ご存知のように通常の眼内レンズ(白内障手術時に使用する水晶体の代わりをするもの)を入れると、ピントは固定されてしまうため遠くも近くも両方ともが同時に見えるようにはなりません (お父上はそのピントを遠くにしたと考えられます)。したがって、術後には最低一つ以上の眼鏡を使用しなければならないことになります。

これに対して、モノビジョンとは、片方の眼を 遠くが見えるようにして、もう一方の眼を近くが見易い状態にして、両眼で見ると近くも遠くも見やすい状態にするという、調節力の衰退(老眼)を補うやり方をいいます。

ただし、効き目が 深く関係してくるので、モノビジョンができる人とできない人がいます。
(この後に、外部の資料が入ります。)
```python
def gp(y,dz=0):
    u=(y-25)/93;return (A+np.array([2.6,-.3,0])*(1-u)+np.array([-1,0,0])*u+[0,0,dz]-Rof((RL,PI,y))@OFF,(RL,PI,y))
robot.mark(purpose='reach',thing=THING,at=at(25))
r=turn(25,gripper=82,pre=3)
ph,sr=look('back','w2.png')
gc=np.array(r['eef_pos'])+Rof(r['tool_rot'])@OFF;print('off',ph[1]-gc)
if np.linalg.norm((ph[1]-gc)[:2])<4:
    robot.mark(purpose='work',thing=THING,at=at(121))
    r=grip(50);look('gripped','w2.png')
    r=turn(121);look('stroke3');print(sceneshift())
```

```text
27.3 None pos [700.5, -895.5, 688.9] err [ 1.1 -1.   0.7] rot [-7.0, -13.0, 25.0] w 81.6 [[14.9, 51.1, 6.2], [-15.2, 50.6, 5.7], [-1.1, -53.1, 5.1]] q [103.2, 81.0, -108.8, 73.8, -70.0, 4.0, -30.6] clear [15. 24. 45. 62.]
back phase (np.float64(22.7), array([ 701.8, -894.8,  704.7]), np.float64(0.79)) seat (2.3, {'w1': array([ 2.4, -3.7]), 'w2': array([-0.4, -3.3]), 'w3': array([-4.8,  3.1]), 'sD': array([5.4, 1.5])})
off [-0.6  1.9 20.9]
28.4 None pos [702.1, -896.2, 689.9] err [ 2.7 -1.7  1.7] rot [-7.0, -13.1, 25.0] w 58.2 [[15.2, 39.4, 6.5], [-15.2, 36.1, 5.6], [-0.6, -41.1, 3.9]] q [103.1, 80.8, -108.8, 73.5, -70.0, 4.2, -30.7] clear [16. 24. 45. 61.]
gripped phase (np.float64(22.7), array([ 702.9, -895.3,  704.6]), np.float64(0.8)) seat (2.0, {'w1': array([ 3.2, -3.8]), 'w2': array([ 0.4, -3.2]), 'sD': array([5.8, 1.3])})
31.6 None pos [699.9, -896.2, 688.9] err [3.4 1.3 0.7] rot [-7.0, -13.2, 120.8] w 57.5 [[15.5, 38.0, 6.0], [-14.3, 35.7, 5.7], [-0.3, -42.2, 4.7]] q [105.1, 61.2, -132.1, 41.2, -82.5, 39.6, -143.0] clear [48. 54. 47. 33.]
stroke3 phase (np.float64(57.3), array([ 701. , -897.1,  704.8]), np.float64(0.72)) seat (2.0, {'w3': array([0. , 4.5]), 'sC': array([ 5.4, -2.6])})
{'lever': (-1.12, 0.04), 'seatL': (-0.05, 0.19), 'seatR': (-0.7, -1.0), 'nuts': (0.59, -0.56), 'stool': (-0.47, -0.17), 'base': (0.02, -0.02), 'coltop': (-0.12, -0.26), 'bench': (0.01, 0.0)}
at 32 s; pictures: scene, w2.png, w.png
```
術前のしっかりした検査を行い、できるかどうかの判断が必要です。おっしゃるように最近では多焦点眼内レンズという片眼だけで 近くも遠くも見えるようにする手術方法もあります(Q&A46参照)ので、手術前に詳しく説明を聞いてください。

白内障手術時に使用する眼内レンズの片眼のみを多焦点レンズにするという 前述したモノビジョンの変法を行うこともあります。また、コンタクトレンズやメガネを使用している患者さんの初老期の治療に応用したりすることもあります。いずれにしてもできる人と できない人がいますので、コンタクトレンズやメガネでの応用は試せばよいですが、手術治療に応用する場合には術前のしっかりした検査や説明を聞いてください。